Galeri Seni Prabangkara di Taman Budaya Jawa Timur, Surabaya, menggelar pameran lukisan bertajuk “Doa Kasih Rupa” yang berlangsung selama enam hari dari Sabtu hingga Kamis (1-6/2/2025).
Dilansir dari infopublik.id, pameran ini menampilkan puluhan karya dari 18 perupa lokal yang tergabung dalam Komunitas Ilustrasi Idiom. Pesan yang disajikan bahwa seni tidak sekadar menyajikan keindahan visual, tetapi juga menjadi medium doa dan refleksi sosial.
Wakil Ketua Komunitas Ilustrasi Idiom, Ridwan SS menyampaikan doa tidak selalu harus berupa bahasa verbal, namun juga dapat mengalir melalui karya dengan menggunakan kanvas, garis, dan warna, membentuk makna yang lebih dalam dari sekadar keindahan visual, melainkan menjadi refleksi dari kondisi sosial yang pelaku seni rasakan
“Kita sehari-hari berdoa, kan? Tapi di sini, kami mencoba memanjatkan doa dalam bentuk lukisan. Selama gambar itu tidak luntur, selama itu pula doa kami terus mengalun,” ujarnya.

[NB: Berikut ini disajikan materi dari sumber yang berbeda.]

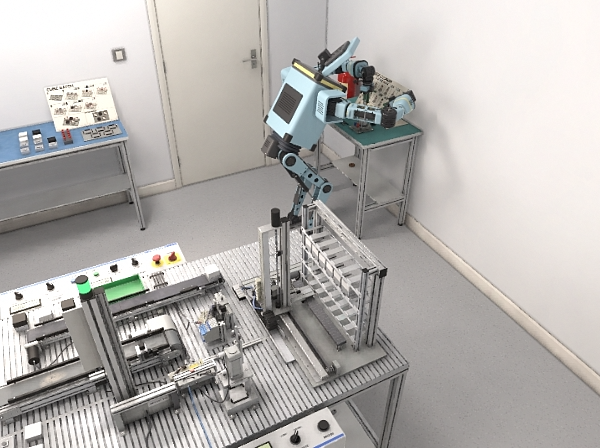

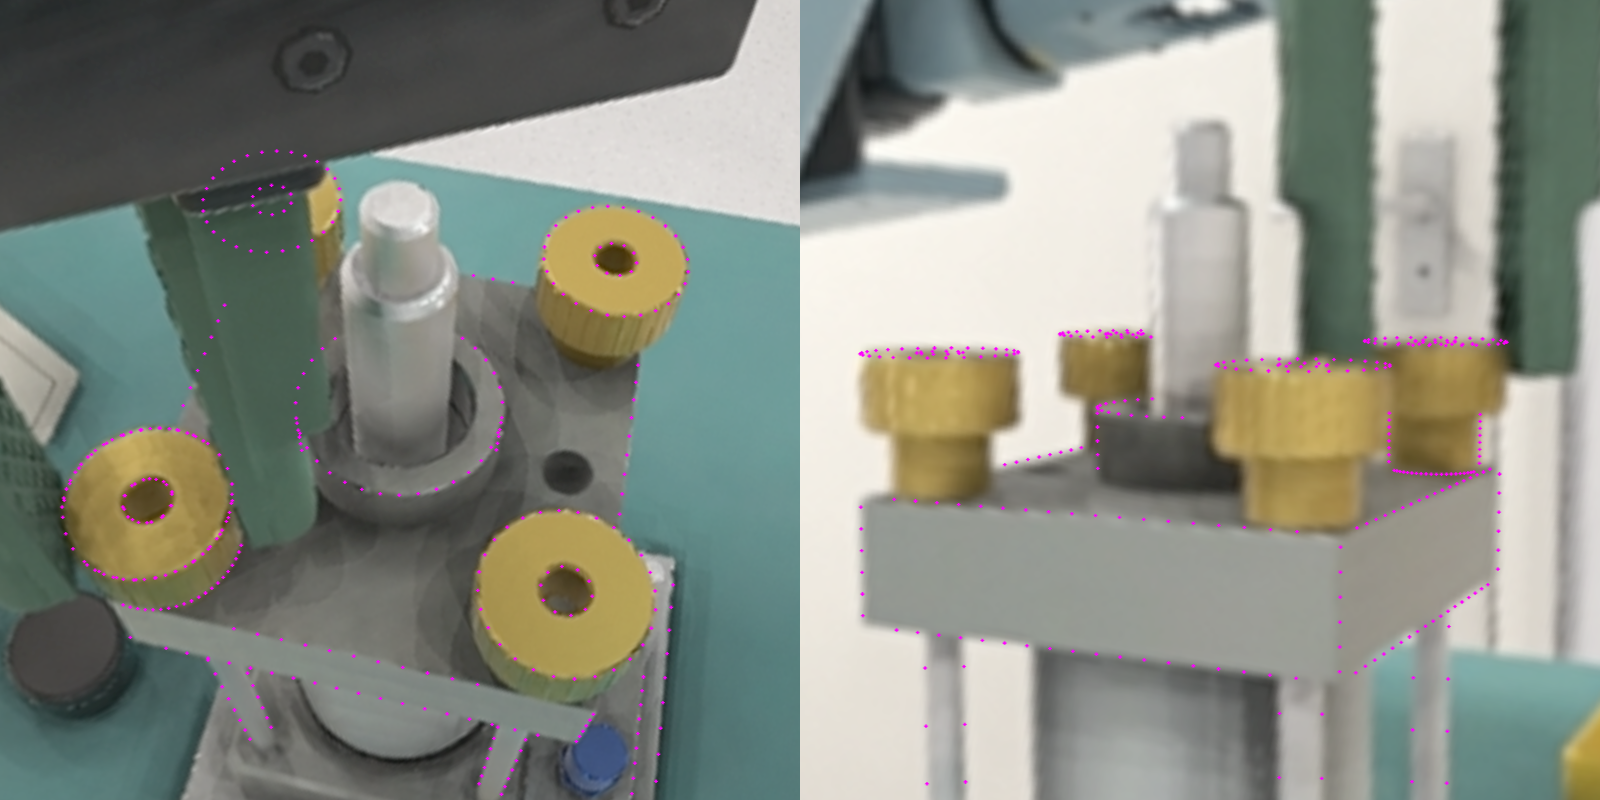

Ia menambahkan bahwa para seniman dalam pameran ini mengangkat berbagai keresahan sosial, lingkungan, dan politik dengan pendekatan yang lebih tenang dan sopan.
Namun, kritik yang tersirat tetap menjadi elemen utama dalam karya-karya yang dipamerkan.
Baca juga: Galeri Nasional Gelar Pameran Tribut Untuk Hardi (1951-2023)
Salah satu contoh kritik tersebut terlihat dalam karya Ridwan sendiri yang berjudul “Lembah Baliem”. Lukisan ini merupakan bentuk refleksi atas isu-isu lingkungan yang kembali mencuat sejak akhir 2024. Seperti eksploitasi sumber daya alam dan kontroversi pembangunan pagar laut di pesisir Tangerang.
“Isu deforestasi dan eksploitasi sumber daya makin mengkhawatirkan. Saya memilih tema alam sebagai subjek doa saya, berharap kita kembali ke keseimbangan lingkungan lebih baik,” imbuhnya.
Selain pameran lukisan, acara ini juga diisi dengan kegiatan melukis “On The Spot” (OTS) dan sarasehan yang menjadi ruang diskusi bagi para perupa dalam mendalami makna “Doa Kasih Rupa.”
Kritik Terselubung dalam Seni
Wakil Ketua Dewan Kesenian Jawa Timur (DKJT), Taufik Hidayat atau yang akrab disapa Cak Monyong, menilai bahwa pameran ini merupakan bentuk perlawanan yang halus namun tetap tajam. Menurutnya, seni selalu memiliki cara untuk menyuarakan kritik, bahkan tanpa perlu bersikap frontal.
“Kalau saya lihat lukisannya, ini semuanya sebenarnya berontak. Cuma caranya halus, tidak frontal. Tapi tetap tajam,” ujar Cak Monyong.
Ia menyoroti seni sering kali menjadi refleksi dari kondisi sosial yang terjadi. Menurutnya, seniman adalah kelompok yang tidak bisa dipisahkan dari perlawanan terhadap sistem yang menekan.
“Seniman selalu siap di garda depan untuk memberontak atas sistem, karena seniman tidak mau bodoh. Karena itulah, mereka sering ditekan, dijauhkan, bahkan ‘dibully’ secara ekonomi,” imbuhnya.
Lebih lanjut, Cak Monyong mengkritik bahwa dunia seni rupa kerap menjadi arena permainan ekonomi bagi pihak-pihak berkepentingan.
“Di setiap sektor pasti ada mafioso, termasuk di seni rupa. Siapa yang bermain di wilayah ini, dia kaya. Bukan rahasia lagi sebenarnya bahwa banyak pencucian uang yang dilakukan melalui dunia seni, entah itu dari lukisan maupun barang antik,” katanya.
Ia juga menyoroti media sering kali membungkam kritik dengan alasan kepentingan bisnis.
“Banyak wartawan lapangan menulis, tapi kalau redaksi sudah disogok iklan, tulisan mereka yang pedas-pedas juga tidak akan naik, atau kalau direktur medianya sudah punya kepentingan, kritik sekeras apa pun tetap akan tenggelam,” paparnya.
Kondisi ini semakin mempersempit ruang bagi seniman dan intelektual yang ingin menyuarakan kegelisahan mereka. Namun, justru dalam keterbatasan inilah seni menemukan jalannya sendiri, melebur dalam kanvas, menyelinap dalam warna, dan tetap berbicara meski dalam diam.